Passing the Materialism Test?

I had two opportunities to fail the materialism test this last week.

Opportunity one: I had a little time to kill between appointments, so I went to Kohls. I went to the 80% off rack (someday I want to see a 100% off rack, but I guess that one’s for shoplifters!). I found several items, tried them on, then left the dressing room. The pull to buy was intense (sad to say), but I can’t tell you the freedom I felt leaving all those “deals” behind. It reminds me of an old Michael Card song entitled Things We Leave Behind. The chorus goes: “And we can’t imagine the freedom we’ll find from the things we leave behind.” It’s true, folks. I don’t regret leaving those clothes behind. And I feel even happier when, on occasion, I find a really unusual, artsy piece of clothing at the thrift store for a buck.

Opportunity two: We drove to the airport Saturday to see our friends Dave and Rae bring home their two newest babies from Ethiopia. But, alas, they missed their last connecting flight, so we had to kill several hours by the airport. Thankfully there were a group of us, all friends, so we went to Grapevine Mills Outlet Mall. We spent most of the time in the bookstore, where I got a little sad about my books not being there. Once I got over myself, I enjoyed thumbing through books. As we left, I realized I’d bought NOTHING. Hooray!!!

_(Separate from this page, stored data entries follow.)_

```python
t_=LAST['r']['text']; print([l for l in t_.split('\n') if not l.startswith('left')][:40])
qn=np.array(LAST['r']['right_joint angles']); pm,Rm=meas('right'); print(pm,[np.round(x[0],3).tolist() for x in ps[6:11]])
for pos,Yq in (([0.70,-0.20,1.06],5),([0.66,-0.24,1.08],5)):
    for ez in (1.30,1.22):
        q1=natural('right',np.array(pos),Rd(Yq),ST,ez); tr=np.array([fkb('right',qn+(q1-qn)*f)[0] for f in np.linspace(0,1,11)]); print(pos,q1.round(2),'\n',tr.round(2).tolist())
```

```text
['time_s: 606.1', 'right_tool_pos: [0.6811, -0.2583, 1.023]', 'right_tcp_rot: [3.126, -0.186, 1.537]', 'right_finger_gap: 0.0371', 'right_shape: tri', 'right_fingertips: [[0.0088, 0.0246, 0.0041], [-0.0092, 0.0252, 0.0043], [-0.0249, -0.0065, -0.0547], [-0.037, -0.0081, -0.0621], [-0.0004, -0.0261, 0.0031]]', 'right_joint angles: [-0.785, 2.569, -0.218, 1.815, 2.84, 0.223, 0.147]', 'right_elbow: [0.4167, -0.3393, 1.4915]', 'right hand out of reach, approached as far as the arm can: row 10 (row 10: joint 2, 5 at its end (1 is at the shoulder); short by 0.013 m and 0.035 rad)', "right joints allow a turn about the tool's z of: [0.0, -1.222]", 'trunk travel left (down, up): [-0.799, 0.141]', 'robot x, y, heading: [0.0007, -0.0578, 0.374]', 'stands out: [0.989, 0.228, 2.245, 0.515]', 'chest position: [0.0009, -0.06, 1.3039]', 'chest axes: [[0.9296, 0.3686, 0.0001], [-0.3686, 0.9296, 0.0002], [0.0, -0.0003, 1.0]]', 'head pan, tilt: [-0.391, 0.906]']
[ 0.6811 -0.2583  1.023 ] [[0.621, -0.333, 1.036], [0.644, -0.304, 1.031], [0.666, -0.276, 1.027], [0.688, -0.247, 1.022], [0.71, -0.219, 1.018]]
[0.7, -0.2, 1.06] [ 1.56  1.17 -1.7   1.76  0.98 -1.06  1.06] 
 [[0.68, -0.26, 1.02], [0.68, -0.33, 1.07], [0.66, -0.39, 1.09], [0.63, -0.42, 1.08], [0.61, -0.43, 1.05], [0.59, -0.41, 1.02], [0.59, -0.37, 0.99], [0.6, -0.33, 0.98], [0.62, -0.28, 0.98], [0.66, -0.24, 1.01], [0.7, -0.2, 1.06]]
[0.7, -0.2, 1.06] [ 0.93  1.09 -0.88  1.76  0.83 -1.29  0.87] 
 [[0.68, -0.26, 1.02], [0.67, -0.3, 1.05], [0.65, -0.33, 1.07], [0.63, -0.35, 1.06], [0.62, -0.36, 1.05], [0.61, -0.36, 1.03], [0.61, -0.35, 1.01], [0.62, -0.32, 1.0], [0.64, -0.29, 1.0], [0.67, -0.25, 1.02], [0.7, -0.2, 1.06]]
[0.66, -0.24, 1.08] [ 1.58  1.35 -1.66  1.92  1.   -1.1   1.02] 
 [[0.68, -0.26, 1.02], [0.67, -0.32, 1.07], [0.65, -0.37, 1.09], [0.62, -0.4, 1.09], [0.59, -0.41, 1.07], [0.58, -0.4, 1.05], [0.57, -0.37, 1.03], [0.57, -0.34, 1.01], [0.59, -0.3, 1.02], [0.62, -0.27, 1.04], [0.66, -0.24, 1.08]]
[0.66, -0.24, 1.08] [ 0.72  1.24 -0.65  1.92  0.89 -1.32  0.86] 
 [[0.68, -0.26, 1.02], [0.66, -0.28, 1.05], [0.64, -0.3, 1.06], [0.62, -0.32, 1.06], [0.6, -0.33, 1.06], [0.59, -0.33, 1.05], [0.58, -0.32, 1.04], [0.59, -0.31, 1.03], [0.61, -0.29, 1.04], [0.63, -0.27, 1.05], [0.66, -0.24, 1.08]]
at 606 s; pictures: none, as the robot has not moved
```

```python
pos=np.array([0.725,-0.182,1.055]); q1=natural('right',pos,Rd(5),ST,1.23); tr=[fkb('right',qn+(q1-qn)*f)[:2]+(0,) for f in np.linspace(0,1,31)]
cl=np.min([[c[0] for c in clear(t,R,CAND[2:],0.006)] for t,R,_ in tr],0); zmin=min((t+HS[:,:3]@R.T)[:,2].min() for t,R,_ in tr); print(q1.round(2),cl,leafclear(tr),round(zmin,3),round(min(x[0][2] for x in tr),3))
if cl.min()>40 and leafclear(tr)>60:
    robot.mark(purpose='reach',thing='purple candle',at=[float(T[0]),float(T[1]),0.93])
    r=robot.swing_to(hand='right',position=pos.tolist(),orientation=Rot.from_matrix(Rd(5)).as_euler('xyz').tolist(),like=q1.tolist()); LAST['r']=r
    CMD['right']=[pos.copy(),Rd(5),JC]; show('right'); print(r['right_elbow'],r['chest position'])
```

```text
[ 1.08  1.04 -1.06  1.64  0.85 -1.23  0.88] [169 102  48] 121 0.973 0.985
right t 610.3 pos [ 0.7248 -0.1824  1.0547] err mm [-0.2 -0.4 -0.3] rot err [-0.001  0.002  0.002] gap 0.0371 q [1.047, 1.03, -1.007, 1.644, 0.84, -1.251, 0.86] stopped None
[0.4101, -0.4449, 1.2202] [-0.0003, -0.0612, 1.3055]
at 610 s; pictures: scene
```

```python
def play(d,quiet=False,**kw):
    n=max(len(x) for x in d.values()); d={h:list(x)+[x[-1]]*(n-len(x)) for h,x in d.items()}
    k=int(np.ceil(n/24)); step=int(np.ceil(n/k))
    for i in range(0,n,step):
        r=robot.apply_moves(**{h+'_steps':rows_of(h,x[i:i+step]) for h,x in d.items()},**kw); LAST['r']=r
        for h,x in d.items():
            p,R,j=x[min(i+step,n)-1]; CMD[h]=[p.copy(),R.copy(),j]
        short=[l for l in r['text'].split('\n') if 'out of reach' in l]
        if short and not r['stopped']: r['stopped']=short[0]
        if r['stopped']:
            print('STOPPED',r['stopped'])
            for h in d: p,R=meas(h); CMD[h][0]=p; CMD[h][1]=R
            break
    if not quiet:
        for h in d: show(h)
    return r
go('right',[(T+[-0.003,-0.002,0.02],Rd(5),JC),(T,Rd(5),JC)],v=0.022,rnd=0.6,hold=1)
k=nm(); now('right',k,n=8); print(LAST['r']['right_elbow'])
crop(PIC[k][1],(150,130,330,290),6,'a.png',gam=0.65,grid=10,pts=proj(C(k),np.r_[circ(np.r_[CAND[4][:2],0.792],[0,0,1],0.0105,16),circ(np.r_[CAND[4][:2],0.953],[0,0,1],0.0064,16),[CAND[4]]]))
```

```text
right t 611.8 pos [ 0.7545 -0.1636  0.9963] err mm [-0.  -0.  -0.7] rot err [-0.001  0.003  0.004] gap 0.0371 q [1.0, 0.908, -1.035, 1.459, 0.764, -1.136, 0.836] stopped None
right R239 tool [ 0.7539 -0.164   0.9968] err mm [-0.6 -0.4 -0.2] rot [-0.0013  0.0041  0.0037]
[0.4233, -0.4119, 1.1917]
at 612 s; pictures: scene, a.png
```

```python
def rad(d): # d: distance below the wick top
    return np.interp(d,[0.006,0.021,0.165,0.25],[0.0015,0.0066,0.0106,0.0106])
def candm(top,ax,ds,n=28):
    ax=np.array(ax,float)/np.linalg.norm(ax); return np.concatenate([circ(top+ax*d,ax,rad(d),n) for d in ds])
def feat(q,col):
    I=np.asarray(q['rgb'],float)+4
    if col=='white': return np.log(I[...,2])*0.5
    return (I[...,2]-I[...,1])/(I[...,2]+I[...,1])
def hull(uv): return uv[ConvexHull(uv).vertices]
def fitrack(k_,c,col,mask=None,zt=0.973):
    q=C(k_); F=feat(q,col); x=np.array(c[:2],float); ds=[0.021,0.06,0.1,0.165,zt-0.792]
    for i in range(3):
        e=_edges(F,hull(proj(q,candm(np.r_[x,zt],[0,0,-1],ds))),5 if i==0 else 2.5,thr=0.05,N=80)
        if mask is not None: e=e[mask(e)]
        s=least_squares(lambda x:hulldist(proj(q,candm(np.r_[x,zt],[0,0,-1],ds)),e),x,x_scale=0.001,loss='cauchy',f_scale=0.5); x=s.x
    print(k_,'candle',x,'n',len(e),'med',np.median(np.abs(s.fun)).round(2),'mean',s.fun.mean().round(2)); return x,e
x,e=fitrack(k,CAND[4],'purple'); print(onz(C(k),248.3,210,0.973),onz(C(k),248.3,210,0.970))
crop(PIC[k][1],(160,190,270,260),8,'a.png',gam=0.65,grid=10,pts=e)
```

Just recently, I learned about the coolest thing. It’s called Freecycle. It’s where you post stuff you have for free, and seek stuff for free in your locale. If you happen to live in Rockwall county, here’s the direct link. Already, I love this group. Why?

  • Because it flies in the face of consumerism and materialism.
  • Because it’s helping the landfills not fill up.
  • Because it emphasizes thrift over consumption.
  • Because it’s better on your bills to acquire something for free!
  • Because it’s more blessed to give away things!

I’m working on my garden right now, but I’m running into money issues. (Where we live, we have terrible clay soil, so I have to put other soil over the top. That’s costly. Some things I’ve done to think creatively about garden money issues:

  1. I found out that Lowes sells dirt that’s been opened for 1/2 off. It’s the same amount, but it’s been shoved in a new bag.
  2. I do most of the labor myself (and employ my children!)
  3. I’m starting a compost pile, but needed an enclosure. I contacted a friend of mine who often has things like that, and sure enough, he did. I’ll be running over there this weekend.
  4. On Mondays I look for grass and leaf clippings people set out for the garbage man and then “recycle them” for my compost.
  5. I’m researching how to make a worm bin for cheap (instead of buying one for sixty bucks).
  6. I’m dividing my perennials so I have more flowers. By the way, if you’d like to swap some herbs and/or perennials, email me. I’d be happy to. (You probably want to live in Rockwall). I have lots of oregano, some bee balm, lemon balm, mums, and rosemary.

I don’t know if I’m passing the materialism test or not, but I sure am trying. What about you? What are you doing to buck consumerism?